ЗАПАХ ВАРЕНЬЯ

Я сидел позади мамы за высоким кухонным столом и нюхал влажный душистый пар, поднимавшийся от большого алюминиевого таза. Большой деревянной ложкой мама снимала розовую пенку и постукивала по краю щербатой миски, сбивая ее. Время от времени я сползал с шаткой высокой табуретки, подкрадывался к миске и съедал пенку, вымазывая ее хлебной, запасенной заранее коркой.
Мне хотелось, чтобы пенки было побольше, и я канючил: «мама, а вон в том углу сними…и еще… а вот опять!»
Жене трудно стоять у плиты, она сортировала ягоды сидя. Не очень крупные, но темные и душистые, как нельзя лучше они подходили для варенья. Варенье у жены получается вкусное, с плотными, как будто живыми, свежими ягодами. Почти точно такое же, как у мамы. А может быть, и лучше.
Я поднял большой таз и поставил на песок, покрыв его газетой.
Впереди мерцало и поплескивалось море, я шагнул в него, стягивая на ходу несвежую футболку. Лицом вниз плыть было покойно и тихо, воздух тихо булькал в трубке. Вдыхая воздух, я отчетливо ощущал запах пенки и неведомых цветущих кустов. Перед глазами, избегая черных шевелящихся игол морских ежей, мелко суетились разноцветные рыбки. Коралловые, тоже разноцветные ветки, покрытые блестящей живой слизью, не шевелились в движении морских струй. Прикоснувшись к ним, можно почувствовать неожиданно каменную твердость, а приглядевшись, можно заметить, как через микроскопические устьица, равномерно покрывающие поверхность кораллов, высовываются крошечные не то червячки, не то глазки, осматриваются-обнюхиваются и дружно, как по команде взводного командира — доблестного капитана вооруженных сил Ищенко, — прячутся назад, в скользко-бархатистую темноту.

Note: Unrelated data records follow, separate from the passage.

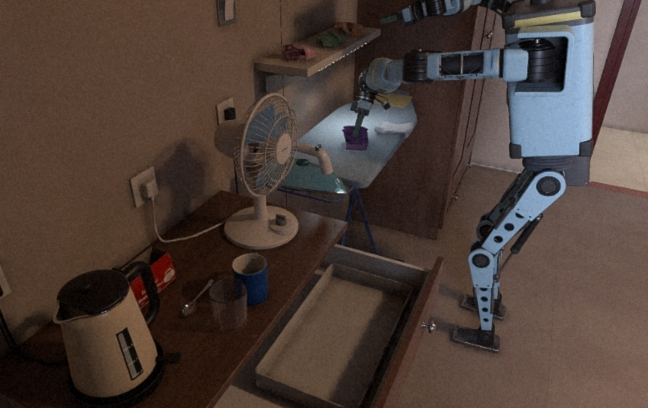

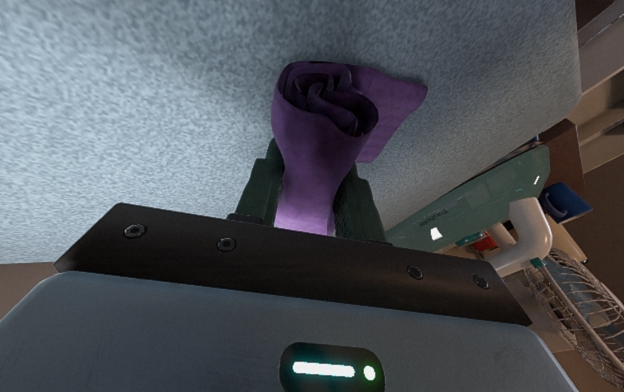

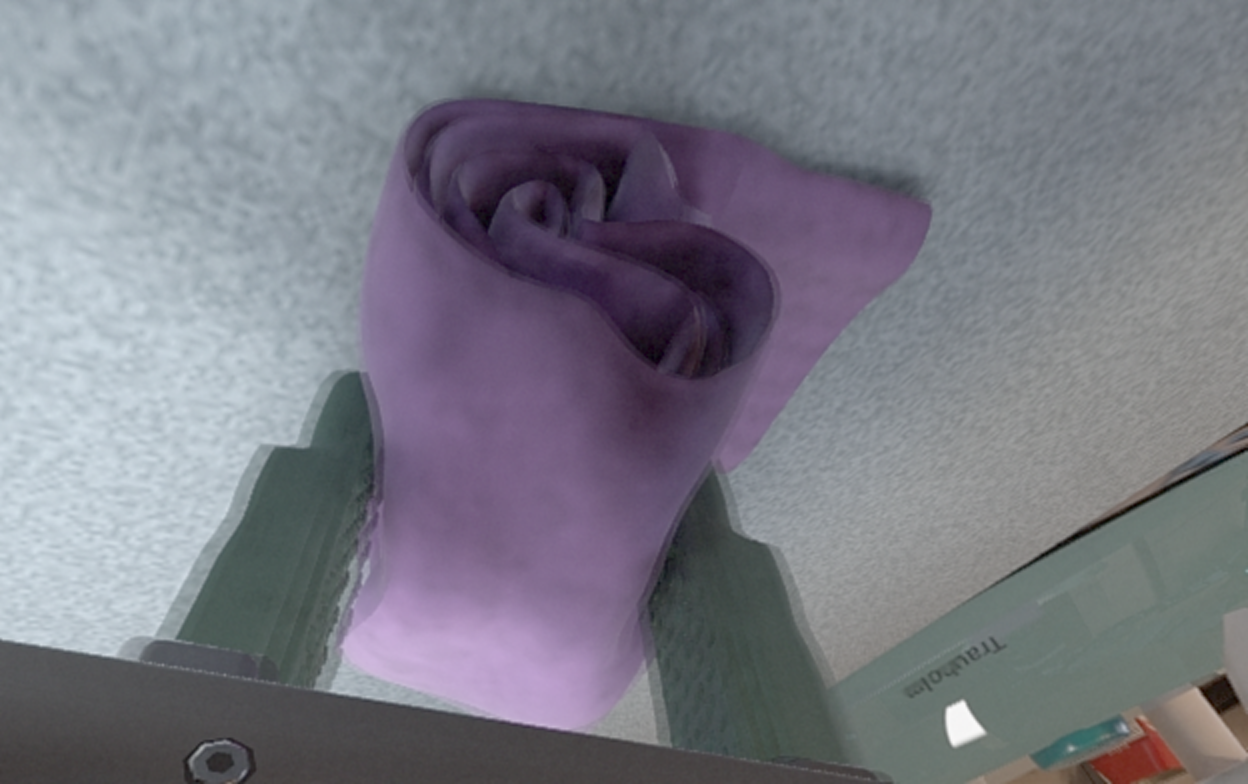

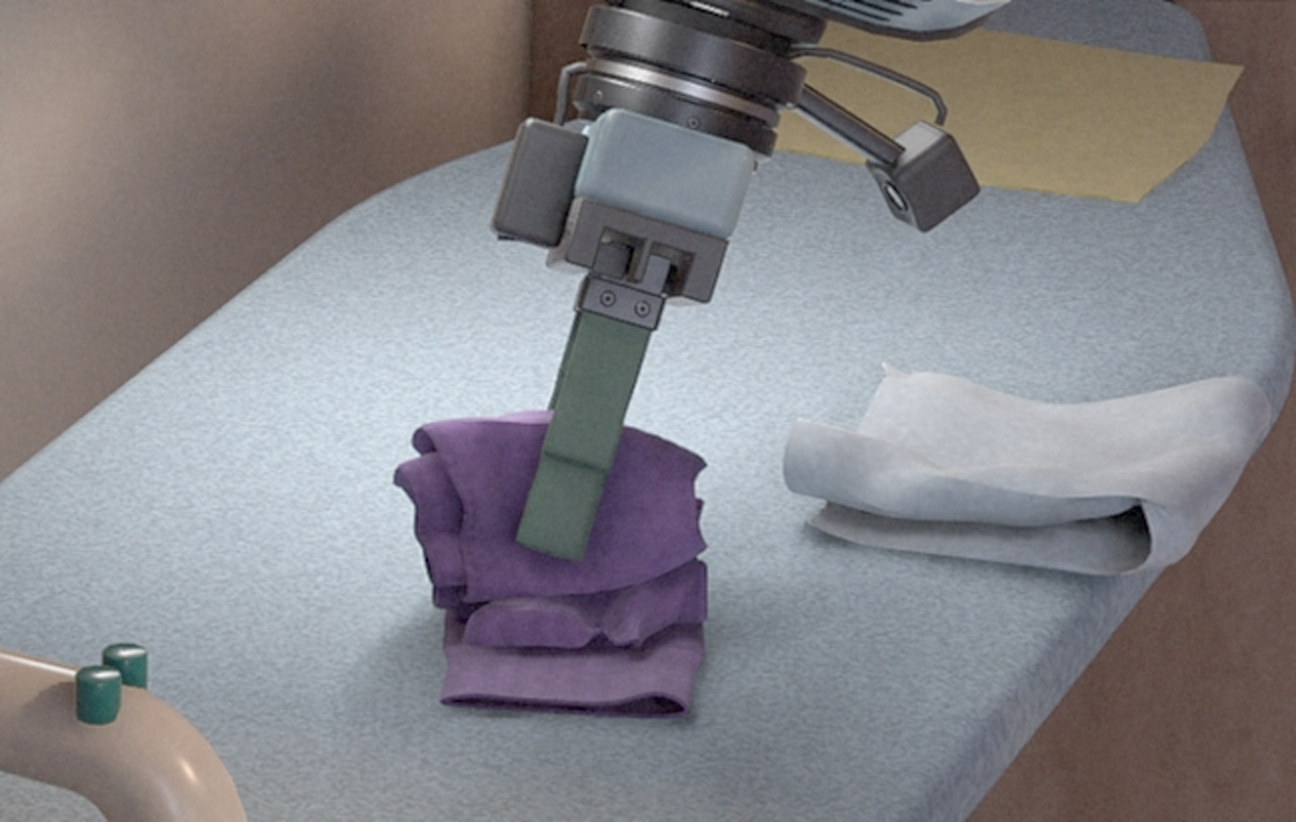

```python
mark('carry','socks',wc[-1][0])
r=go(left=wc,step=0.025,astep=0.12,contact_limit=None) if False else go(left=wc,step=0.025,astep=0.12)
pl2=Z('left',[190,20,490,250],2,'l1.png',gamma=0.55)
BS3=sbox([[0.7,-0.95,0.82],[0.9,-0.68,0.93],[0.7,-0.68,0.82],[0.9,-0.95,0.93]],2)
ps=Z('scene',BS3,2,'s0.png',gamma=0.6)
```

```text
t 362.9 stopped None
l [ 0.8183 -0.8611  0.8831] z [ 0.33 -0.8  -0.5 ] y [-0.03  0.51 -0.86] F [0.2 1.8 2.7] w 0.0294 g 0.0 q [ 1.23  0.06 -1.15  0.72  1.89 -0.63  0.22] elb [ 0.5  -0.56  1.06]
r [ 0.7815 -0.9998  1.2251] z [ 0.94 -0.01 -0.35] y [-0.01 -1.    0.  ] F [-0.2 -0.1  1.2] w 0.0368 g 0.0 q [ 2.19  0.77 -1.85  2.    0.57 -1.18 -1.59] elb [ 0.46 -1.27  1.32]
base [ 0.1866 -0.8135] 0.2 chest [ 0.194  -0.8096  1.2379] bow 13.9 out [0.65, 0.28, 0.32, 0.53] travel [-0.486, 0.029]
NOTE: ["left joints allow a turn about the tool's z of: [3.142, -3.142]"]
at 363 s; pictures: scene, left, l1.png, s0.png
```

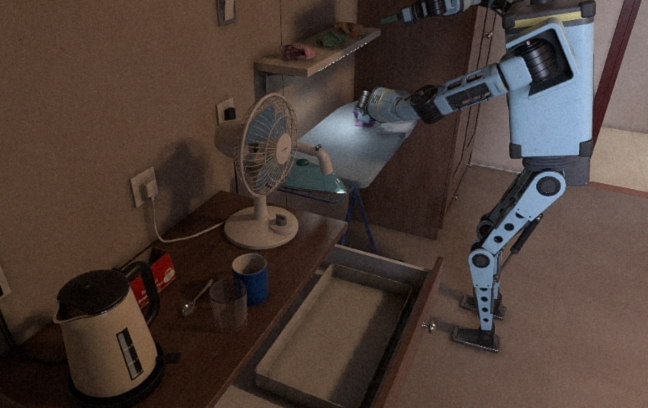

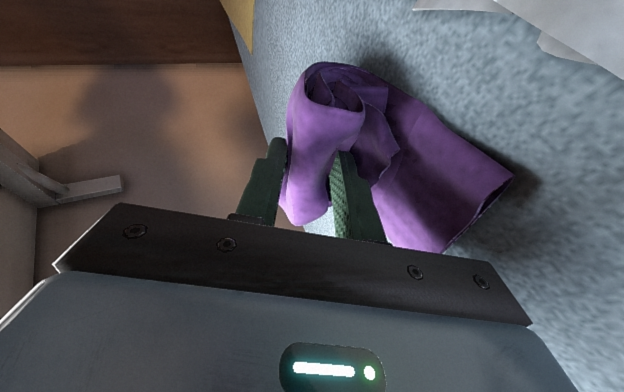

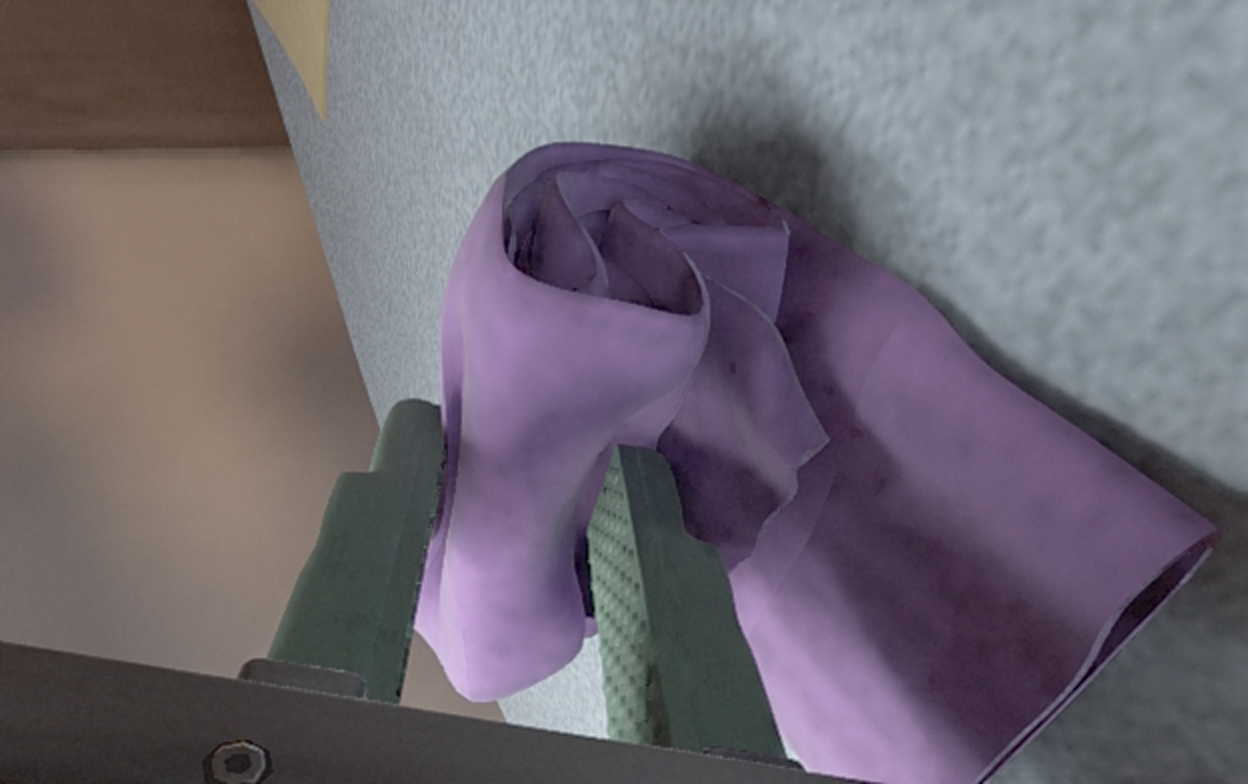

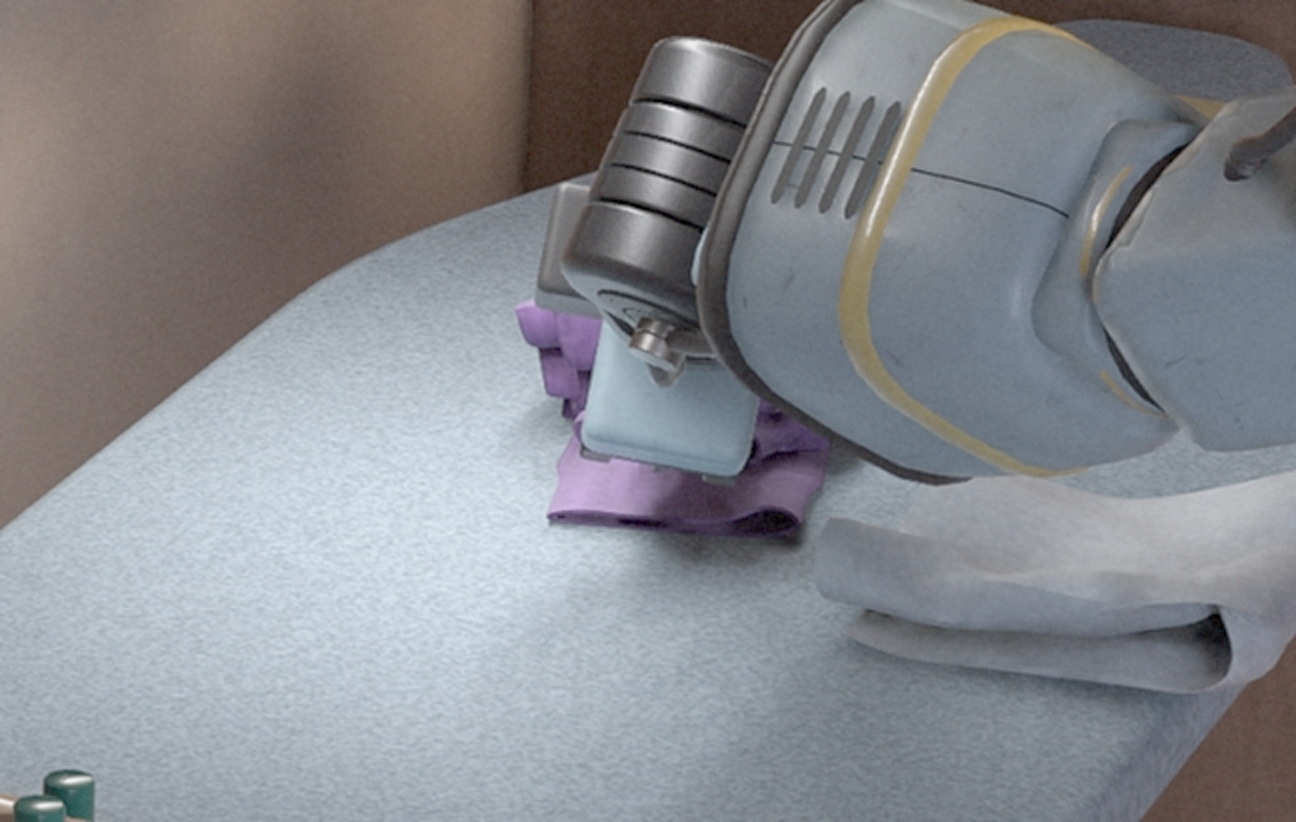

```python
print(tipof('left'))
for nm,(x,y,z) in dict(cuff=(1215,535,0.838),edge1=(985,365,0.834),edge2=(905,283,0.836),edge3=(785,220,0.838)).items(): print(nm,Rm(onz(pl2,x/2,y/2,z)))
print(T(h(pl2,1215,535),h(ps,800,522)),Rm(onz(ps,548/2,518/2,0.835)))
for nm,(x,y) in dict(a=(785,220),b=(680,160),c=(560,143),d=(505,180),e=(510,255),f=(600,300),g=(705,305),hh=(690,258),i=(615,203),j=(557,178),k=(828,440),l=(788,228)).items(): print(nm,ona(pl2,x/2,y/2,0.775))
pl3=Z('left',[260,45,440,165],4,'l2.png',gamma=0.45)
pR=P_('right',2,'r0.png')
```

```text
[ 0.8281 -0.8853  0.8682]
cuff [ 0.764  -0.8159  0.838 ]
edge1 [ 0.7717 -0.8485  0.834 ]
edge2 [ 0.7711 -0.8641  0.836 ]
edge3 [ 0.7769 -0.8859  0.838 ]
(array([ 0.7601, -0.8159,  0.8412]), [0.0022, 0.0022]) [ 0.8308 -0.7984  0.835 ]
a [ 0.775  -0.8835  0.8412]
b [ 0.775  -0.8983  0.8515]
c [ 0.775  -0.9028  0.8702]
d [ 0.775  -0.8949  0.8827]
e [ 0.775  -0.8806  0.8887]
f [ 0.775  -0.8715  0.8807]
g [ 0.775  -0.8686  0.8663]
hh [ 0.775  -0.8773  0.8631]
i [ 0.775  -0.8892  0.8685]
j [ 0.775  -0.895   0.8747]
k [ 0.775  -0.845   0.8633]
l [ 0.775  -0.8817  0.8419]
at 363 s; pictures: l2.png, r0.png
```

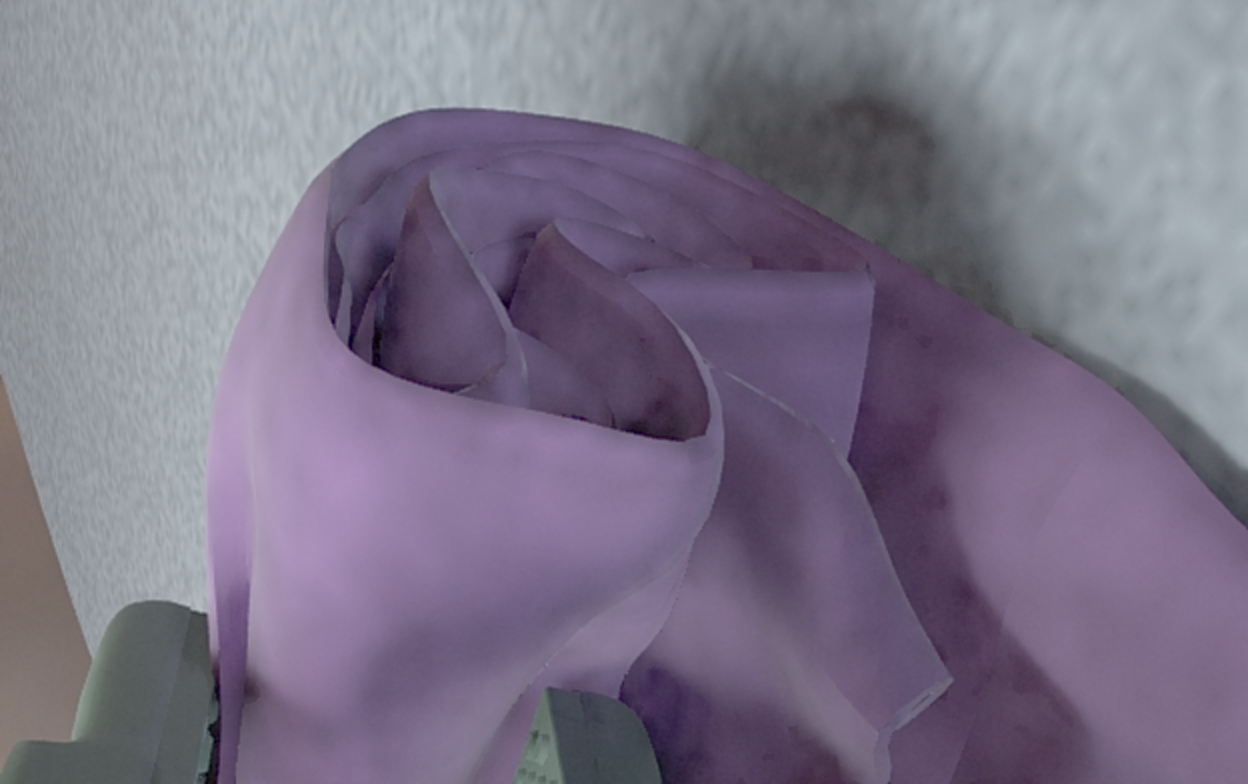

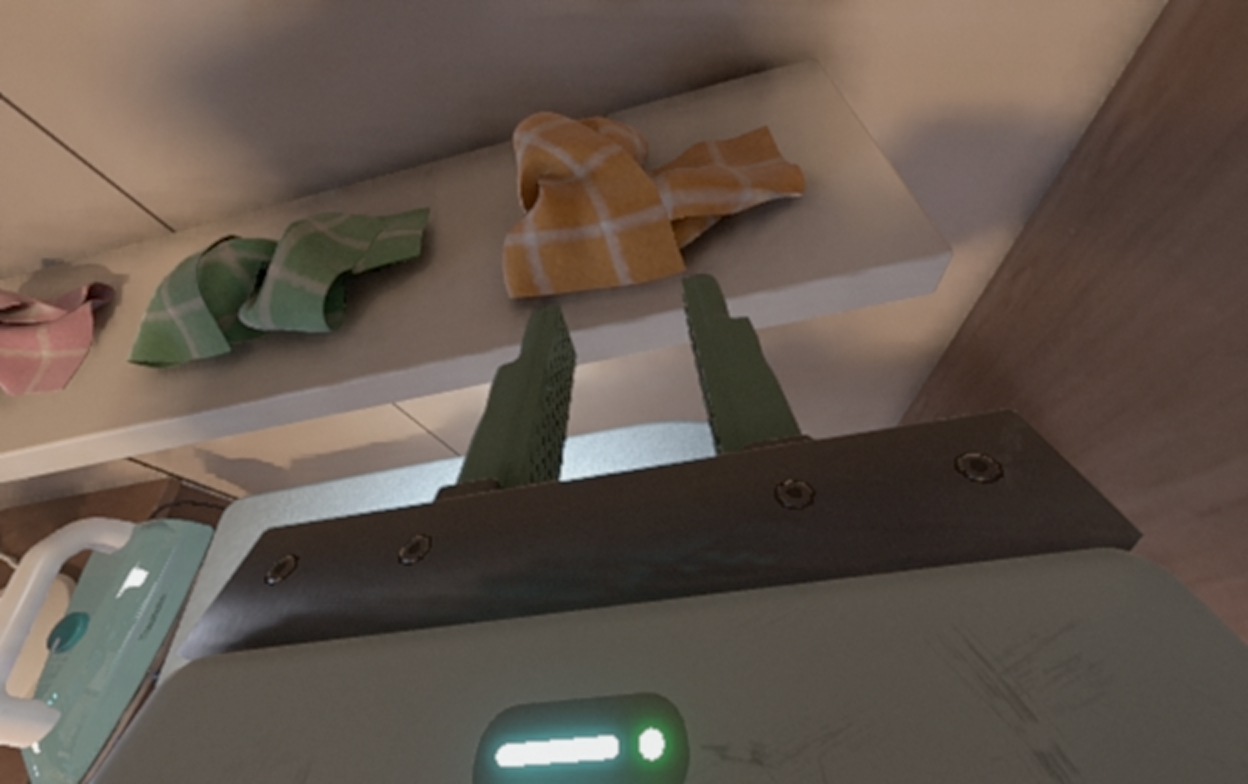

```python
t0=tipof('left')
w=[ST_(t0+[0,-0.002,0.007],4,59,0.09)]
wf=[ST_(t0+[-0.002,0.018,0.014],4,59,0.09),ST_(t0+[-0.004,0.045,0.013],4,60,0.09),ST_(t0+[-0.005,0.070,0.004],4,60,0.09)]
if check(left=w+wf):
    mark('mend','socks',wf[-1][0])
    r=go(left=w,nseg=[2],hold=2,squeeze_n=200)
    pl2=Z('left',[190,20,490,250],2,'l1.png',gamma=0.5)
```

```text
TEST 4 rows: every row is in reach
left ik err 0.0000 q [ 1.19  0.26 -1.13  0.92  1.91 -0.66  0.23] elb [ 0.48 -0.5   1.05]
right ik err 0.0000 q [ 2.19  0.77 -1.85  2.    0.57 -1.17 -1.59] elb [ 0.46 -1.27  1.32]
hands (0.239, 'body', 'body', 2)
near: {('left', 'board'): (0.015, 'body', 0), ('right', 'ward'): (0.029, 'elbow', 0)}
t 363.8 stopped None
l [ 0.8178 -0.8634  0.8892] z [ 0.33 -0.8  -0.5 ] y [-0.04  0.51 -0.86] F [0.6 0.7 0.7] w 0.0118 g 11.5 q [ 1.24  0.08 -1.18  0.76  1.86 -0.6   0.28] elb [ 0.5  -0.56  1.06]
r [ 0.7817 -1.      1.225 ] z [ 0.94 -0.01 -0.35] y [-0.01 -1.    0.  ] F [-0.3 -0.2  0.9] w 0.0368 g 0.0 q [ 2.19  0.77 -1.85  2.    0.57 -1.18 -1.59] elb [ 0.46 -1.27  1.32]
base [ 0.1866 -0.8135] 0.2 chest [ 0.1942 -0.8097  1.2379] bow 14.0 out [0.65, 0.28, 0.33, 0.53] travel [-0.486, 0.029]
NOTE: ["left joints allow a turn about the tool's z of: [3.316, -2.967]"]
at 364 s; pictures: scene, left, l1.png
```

Я поднял таз и поставил его на подоконник.
За окном солнце плавило асфальт. От асфальта поднималось осязаемо душное марево. Море незримо плескалось за спиной, густой запах варенья напоминал об экзаменах, о тополином пухе, поджигаемом вдоль обочин увлеченными пацанами.
Крупный мясистый фиолетово-красный цветок упал с дерева прямо передо мной.
Я шагнул в сторону с тропы и сразу утонул в ягельнике почти по колено. Тяжелый мешок, лежащий на рюкзаке, неумолимо тянул вниз. Сделать шаг вперед было почти невозможно, потому что в сизом ягеле прятались ветви и стволы давно упавших деревьев, а кое где почти к поверхности поднимались обломки дикого камня. Я со вздохом стащил с себя мешок и, кряхтя, выбрался назад, на узкую звериную тропу.
Не стоило и пытаться срезать петлю. Но пока не попробуешь, ни за что не догадаешься.
За плоскогорьем, далеко позади, облака подсвечивало снизу неяркое отраженное сияние Байкала. Тихо шелестела вокруг мошка, иногда в слепой жажде крови ничтожные тельца бились о надетый на голову полиэтиленовый мешок, как будто начинал моросить дождь. Подпухшими губами прямо через густой самодельный накомарник я сжимал окурок и время от времени заново прикуривал тухнущую сигарету.
Кислорода не хватало даже костру.
Полосатый бурундучок неторопливо и бесстрашно проследовал мимо меня по своим делам.
Я перевернулся на спину, снял маску и трубку, прикрыл глаза от слепящего египетского солнца и с наслаждением вдыхал чуть солоноватый, но узнаваемый аромат пенки клубничного варенья. Жена на лежаке, под тростниковым зонтом помахала мне рукой.
Мне жаль было маму, которая никогда не видела этого солнца в иссиня-фиолетовой вышине… склонившись над плитой, она там, в вечном далеке, помешивала густую массу и заботилась о нас, беспокоилась о предстоящей долгой зиме. Слеза старческой сентиментальной жалости смешалась с густосоленой водой Красного моря.